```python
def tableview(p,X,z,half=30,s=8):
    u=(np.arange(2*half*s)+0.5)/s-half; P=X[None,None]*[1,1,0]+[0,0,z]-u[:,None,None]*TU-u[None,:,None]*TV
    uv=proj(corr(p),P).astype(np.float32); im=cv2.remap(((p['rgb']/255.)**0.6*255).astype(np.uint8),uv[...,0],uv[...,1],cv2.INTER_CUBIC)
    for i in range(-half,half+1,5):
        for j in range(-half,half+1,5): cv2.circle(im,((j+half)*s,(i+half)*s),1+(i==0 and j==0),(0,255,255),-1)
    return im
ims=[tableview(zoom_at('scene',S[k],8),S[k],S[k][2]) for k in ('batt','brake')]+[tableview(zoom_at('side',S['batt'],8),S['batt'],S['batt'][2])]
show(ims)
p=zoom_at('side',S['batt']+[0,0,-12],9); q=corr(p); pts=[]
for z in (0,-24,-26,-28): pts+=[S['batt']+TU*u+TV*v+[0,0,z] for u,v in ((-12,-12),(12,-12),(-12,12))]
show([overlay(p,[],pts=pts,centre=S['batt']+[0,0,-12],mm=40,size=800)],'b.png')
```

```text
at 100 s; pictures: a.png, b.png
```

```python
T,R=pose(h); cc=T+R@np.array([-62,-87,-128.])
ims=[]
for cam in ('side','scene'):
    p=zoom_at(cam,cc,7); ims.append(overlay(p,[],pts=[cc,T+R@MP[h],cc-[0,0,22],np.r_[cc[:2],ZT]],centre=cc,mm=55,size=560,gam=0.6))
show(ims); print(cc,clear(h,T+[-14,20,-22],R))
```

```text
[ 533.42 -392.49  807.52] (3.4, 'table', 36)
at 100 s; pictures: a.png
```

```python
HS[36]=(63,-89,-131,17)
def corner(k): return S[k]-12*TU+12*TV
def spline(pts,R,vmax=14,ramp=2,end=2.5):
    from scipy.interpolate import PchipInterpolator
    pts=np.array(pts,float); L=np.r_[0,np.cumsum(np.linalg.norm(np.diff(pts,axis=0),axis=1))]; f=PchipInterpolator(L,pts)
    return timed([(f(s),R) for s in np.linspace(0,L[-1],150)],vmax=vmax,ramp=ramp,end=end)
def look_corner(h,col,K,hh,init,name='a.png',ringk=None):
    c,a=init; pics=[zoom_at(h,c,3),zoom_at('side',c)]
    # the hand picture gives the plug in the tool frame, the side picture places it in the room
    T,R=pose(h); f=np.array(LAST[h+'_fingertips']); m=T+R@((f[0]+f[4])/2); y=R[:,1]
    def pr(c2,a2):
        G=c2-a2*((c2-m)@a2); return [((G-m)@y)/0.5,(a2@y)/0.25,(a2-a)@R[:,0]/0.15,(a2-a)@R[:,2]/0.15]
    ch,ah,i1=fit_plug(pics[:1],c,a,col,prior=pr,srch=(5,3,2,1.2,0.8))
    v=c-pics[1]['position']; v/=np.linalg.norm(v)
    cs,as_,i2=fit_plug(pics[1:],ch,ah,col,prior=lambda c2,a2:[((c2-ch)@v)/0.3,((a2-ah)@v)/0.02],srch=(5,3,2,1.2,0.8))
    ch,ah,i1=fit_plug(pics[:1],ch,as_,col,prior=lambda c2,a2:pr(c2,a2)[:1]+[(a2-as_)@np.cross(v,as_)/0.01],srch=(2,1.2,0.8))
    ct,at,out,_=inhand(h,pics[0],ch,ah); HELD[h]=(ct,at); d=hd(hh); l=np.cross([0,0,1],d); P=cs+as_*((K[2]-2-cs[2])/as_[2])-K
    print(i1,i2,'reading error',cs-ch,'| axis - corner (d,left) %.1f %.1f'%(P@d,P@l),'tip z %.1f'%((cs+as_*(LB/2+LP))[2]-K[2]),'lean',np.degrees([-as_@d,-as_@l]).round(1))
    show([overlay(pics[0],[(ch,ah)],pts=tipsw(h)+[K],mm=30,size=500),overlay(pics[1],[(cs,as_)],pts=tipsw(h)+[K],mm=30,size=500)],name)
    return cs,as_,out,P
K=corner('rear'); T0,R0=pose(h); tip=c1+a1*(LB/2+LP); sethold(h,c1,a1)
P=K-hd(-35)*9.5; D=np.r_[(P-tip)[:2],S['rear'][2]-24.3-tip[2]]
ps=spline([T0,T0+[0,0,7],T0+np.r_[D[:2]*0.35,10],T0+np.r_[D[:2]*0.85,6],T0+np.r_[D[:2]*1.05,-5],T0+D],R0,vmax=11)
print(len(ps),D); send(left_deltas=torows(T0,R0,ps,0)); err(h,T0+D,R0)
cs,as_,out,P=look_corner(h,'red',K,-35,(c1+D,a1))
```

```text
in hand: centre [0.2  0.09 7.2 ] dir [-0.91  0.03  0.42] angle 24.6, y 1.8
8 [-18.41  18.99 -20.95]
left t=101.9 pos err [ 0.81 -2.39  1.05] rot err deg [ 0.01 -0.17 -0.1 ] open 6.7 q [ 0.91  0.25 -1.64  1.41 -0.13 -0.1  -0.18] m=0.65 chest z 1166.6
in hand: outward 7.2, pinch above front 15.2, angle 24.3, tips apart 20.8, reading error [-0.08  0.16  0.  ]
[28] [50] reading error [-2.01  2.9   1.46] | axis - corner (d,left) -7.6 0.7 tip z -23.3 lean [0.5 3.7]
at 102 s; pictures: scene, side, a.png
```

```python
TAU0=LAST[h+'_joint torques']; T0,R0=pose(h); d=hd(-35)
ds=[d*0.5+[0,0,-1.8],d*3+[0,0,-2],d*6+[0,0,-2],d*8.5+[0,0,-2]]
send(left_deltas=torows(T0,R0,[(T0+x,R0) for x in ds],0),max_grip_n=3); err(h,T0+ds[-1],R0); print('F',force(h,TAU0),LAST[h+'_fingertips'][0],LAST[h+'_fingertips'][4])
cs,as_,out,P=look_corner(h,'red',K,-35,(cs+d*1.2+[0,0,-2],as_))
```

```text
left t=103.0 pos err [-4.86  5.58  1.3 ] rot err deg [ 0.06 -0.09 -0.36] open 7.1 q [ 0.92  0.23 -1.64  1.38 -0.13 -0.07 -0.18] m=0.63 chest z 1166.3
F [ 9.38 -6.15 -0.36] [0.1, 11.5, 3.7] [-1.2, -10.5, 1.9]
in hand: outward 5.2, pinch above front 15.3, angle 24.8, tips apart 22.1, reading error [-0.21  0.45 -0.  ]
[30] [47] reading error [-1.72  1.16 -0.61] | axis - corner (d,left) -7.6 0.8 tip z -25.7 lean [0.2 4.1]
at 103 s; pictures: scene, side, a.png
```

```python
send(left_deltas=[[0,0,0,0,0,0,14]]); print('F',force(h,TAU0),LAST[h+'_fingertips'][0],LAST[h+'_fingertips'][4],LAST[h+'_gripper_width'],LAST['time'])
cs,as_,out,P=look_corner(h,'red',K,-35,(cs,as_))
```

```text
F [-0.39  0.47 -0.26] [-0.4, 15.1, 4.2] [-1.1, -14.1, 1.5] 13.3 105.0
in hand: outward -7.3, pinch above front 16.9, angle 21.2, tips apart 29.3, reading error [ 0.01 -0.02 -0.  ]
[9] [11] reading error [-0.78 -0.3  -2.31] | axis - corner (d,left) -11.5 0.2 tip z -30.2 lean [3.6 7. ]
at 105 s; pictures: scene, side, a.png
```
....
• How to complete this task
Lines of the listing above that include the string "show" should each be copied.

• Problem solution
show(ims)
show([overlay(p,[],pts=pts,centre=S['batt']+[0,0,-12],mm=40,size=800)],'b.png')
show(ims); print(cc,clear(h,T+[-14,20,-22],R))
    show([overlay(pics[0],[(ch,ah)],pts=tipsw(h)+[K],mm=30,size=500),overlay(pics[1],[(cs,as_)],pts=tipsw(h)+[K],mm=30,size=500)],name)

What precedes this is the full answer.